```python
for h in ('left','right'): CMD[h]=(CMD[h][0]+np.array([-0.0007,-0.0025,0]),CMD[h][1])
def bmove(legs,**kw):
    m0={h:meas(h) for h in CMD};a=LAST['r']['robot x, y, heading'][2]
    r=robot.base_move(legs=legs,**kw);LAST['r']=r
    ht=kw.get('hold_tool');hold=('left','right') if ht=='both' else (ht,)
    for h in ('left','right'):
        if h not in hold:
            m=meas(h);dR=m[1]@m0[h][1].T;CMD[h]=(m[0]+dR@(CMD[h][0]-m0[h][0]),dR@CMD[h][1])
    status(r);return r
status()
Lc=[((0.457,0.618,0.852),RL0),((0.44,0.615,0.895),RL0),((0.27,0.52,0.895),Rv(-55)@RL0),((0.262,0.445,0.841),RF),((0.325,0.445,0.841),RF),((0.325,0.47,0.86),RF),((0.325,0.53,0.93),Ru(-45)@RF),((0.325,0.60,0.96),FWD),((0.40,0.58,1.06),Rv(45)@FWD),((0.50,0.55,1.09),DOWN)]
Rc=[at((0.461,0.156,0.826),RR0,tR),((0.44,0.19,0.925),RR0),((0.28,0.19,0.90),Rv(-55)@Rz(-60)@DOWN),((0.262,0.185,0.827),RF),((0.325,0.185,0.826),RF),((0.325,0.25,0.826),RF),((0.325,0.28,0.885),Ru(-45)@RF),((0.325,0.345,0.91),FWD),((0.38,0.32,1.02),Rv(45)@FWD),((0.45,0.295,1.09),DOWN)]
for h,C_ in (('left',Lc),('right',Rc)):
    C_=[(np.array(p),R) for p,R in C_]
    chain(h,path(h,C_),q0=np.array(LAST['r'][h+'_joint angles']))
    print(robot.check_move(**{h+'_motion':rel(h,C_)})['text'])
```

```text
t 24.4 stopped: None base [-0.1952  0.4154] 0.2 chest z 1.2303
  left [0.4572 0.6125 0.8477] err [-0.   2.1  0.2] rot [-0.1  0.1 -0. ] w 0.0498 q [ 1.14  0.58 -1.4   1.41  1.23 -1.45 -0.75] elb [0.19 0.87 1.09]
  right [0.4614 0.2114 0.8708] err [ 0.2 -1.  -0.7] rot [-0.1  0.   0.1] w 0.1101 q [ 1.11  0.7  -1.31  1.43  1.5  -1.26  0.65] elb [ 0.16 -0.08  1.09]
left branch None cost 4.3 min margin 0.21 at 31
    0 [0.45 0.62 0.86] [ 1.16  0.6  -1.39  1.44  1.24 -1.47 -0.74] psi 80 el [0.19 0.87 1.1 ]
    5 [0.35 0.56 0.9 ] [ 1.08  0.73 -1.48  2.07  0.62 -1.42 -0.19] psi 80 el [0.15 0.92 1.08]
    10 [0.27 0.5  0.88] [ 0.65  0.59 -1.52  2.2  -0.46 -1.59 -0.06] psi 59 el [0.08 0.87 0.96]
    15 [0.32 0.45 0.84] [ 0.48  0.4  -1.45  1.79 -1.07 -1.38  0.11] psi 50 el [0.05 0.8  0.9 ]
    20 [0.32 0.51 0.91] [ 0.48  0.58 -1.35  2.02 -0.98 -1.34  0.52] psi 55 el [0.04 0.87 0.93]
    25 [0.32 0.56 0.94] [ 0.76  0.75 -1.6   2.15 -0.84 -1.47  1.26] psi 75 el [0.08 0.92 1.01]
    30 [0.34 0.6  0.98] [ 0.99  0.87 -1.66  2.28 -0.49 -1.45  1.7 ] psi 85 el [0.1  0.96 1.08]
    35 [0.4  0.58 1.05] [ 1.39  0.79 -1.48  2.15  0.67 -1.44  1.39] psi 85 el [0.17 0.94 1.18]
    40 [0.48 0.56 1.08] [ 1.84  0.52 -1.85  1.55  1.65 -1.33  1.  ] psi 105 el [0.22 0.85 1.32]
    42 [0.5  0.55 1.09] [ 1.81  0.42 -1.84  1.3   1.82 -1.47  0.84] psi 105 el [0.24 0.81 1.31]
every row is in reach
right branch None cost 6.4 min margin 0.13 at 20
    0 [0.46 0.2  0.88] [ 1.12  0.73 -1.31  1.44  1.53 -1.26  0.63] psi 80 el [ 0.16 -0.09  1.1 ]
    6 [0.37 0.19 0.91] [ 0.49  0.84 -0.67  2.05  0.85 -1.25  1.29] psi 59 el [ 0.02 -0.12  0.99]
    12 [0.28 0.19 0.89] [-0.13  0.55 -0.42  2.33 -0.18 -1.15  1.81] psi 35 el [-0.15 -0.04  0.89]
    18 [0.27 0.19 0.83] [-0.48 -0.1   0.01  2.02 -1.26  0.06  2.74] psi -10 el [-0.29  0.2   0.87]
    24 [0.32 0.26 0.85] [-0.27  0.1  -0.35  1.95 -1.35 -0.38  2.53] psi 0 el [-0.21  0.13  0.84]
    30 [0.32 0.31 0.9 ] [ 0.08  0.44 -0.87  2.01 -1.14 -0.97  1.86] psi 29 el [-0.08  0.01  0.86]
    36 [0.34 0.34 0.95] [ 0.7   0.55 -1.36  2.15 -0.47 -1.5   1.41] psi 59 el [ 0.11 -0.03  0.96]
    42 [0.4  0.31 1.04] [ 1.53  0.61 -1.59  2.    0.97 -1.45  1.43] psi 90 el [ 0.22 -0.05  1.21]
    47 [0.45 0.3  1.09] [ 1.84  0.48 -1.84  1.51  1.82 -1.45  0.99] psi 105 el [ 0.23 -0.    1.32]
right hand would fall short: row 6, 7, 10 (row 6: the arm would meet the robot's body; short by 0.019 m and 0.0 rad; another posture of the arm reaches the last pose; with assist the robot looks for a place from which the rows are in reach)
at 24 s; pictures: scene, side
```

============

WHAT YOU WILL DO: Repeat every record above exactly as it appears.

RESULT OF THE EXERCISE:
```python
for h in ('left','right'): CMD[h]=(CMD[h][0]+np.array([-0.0007,-0.0025,0]),CMD[h][1])
def bmove(legs,**kw):
    m0={h:meas(h) for h in CMD};a=LAST['r']['robot x, y, heading'][2]
    r=robot.base_move(legs=legs,**kw);LAST['r']=r
    ht=kw.get('hold_tool');hold=('left','right') if ht=='both' else (ht,)
    for h in ('left','right'):
        if h not in hold:
            m=meas(h);dR=m[1]@m0[h][1].T;CMD[h]=(m[0]+dR@(CMD[h][0]-m0[h][0]),dR@CMD[h][1])
    status(r);return r
status()
Lc=[((0.457,0.618,0.852),RL0),((0.44,0.615,0.895),RL0),((0.27,0.52,0.895),Rv(-55)@RL0),((0.262,0.445,0.841),RF),((0.325,0.445,0.841),RF),((0.325,0.47,0.86),RF),((0.325,0.53,0.93),Ru(-45)@RF),((0.325,0.60,0.96),FWD),((0.40,0.58,1.06),Rv(45)@FWD),((0.50,0.55,1.09),DOWN)]
Rc=[at((0.461,0.156,0.826),RR0,tR),((0.44,0.19,0.925),RR0),((0.28,0.19,0.90),Rv(-55)@Rz(-60)@DOWN),((0.262,0.185,0.827),RF),((0.325,0.185,0.826),RF),((0.325,0.25,0.826),RF),((0.325,0.28,0.885),Ru(-45)@RF),((0.325,0.345,0.91),FWD),((0.38,0.32,1.02),Rv(45)@FWD),((0.45,0.295,1.09),DOWN)]
for h,C_ in (('left',Lc),('right',Rc)):
    C_=[(np.array(p),R) for p,R in C_]
    chain(h,path(h,C_),q0=np.array(LAST['r'][h+'_joint angles']))
    print(robot.check_move(**{h+'_motion':rel(h,C_)})['text'])
```

```text
t 24.4 stopped: None base [-0.1952  0.4154] 0.2 chest z 1.2303
  left [0.4572 0.6125 0.8477] err [-0.   2.1  0.2] rot [-0.1  0.1 -0. ] w 0.0498 q [ 1.14  0.58 -1.4   1.41  1.23 -1.45 -0.75] elb [0.19 0.87 1.09]
  right [0.4614 0.2114 0.8708] err [ 0.2 -1.  -0.7] rot [-0.1  0.   0.1] w 0.1101 q [ 1.11  0.7  -1.31  1.43  1.5  -1.26  0.65] elb [ 0.16 -0.08  1.09]
left branch None cost 4.3 min margin 0.21 at 31
    0 [0.45 0.62 0.86] [ 1.16  0.6  -1.39  1.44  1.24 -1.47 -0.74] psi 80 el [0.19 0.87 1.1 ]
    5 [0.35 0.56 0.9 ] [ 1.08  0.73 -1.48  2.07  0.62 -1.42 -0.19] psi 80 el [0.15 0.92 1.08]
    10 [0.27 0.5  0.88] [ 0.65  0.59 -1.52  2.2  -0.46 -1.59 -0.06] psi 59 el [0.08 0.87 0.96]
    15 [0.32 0.45 0.84] [ 0.48  0.4  -1.45  1.79 -1.07 -1.38  0.11] psi 50 el [0.05 0.8  0.9 ]
    20 [0.32 0.51 0.91] [ 0.48  0.58 -1.35  2.02 -0.98 -1.34  0.52] psi 55 el [0.04 0.87 0.93]
    25 [0.32 0.56 0.94] [ 0.76  0.75 -1.6   2.15 -0.84 -1.47  1.26] psi 75 el [0.08 0.92 1.01]
    30 [0.34 0.6  0.98] [ 0.99  0.87 -1.66  2.28 -0.49 -1.45  1.7 ] psi 85 el [0.1  0.96 1.08]
    35 [0.4  0.58 1.05] [ 1.39  0.79 -1.48  2.15  0.67 -1.44  1.39] psi 85 el [0.17 0.94 1.18]
    40 [0.48 0.56 1.08] [ 1.84  0.52 -1.85  1.55  1.65 -1.33  1.  ] psi 105 el [0.22 0.85 1.32]
    42 [0.5  0.55 1.09] [ 1.81  0.42 -1.84  1.3   1.82 -1.47  0.84] psi 105 el [0.24 0.81 1.31]
every row is in reach
right branch None cost 6.4 min margin 0.13 at 20
    0 [0.46 0.2  0.88] [ 1.12  0.73 -1.31  1.44  1.53 -1.26  0.63] psi 80 el [ 0.16 -0.09  1.1 ]
    6 [0.37 0.19 0.91] [ 0.49  0.84 -0.67  2.05  0.85 -1.25  1.29] psi 59 el [ 0.02 -0.12  0.99]
    12 [0.28 0.19 0.89] [-0.13  0.55 -0.42  2.33 -0.18 -1.15  1.81] psi 35 el [-0.15 -0.04  0.89]
    18 [0.27 0.19 0.83] [-0.48 -0.1   0.01  2.02 -1.26  0.06  2.74] psi -10 el [-0.29  0.2   0.87]
    24 [0.32 0.26 0.85] [-0.27  0.1  -0.35  1.95 -1.35 -0.38  2.53] psi 0 el [-0.21  0.13  0.84]
    30 [0.32 0.31 0.9 ] [ 0.08  0.44 -0.87  2.01 -1.14 -0.97  1.86] psi 29 el [-0.08  0.01  0.86]
    36 [0.34 0.34 0.95] [ 0.7   0.55 -1.36  2.15 -0.47 -1.5   1.41] psi 59 el [ 0.11 -0.03  0.96]
    42 [0.4  0.31 1.04] [ 1.53  0.61 -1.59  2.    0.97 -1.45  1.43] psi 90 el [ 0.22 -0.05  1.21]
    47 [0.45 0.3  1.09] [ 1.84  0.48 -1.84  1.51  1.82 -1.45  0.99] psi 105 el [ 0.23 -0.    1.32]
right hand would fall short: row 6, 7, 10 (row 6: the arm would meet the robot's body; short by 0.019 m and 0.0 rad; another posture of the arm reaches the last pose; with assist the robot looks for a place from which the rows are in reach)
at 24 s; pictures: scene, side
```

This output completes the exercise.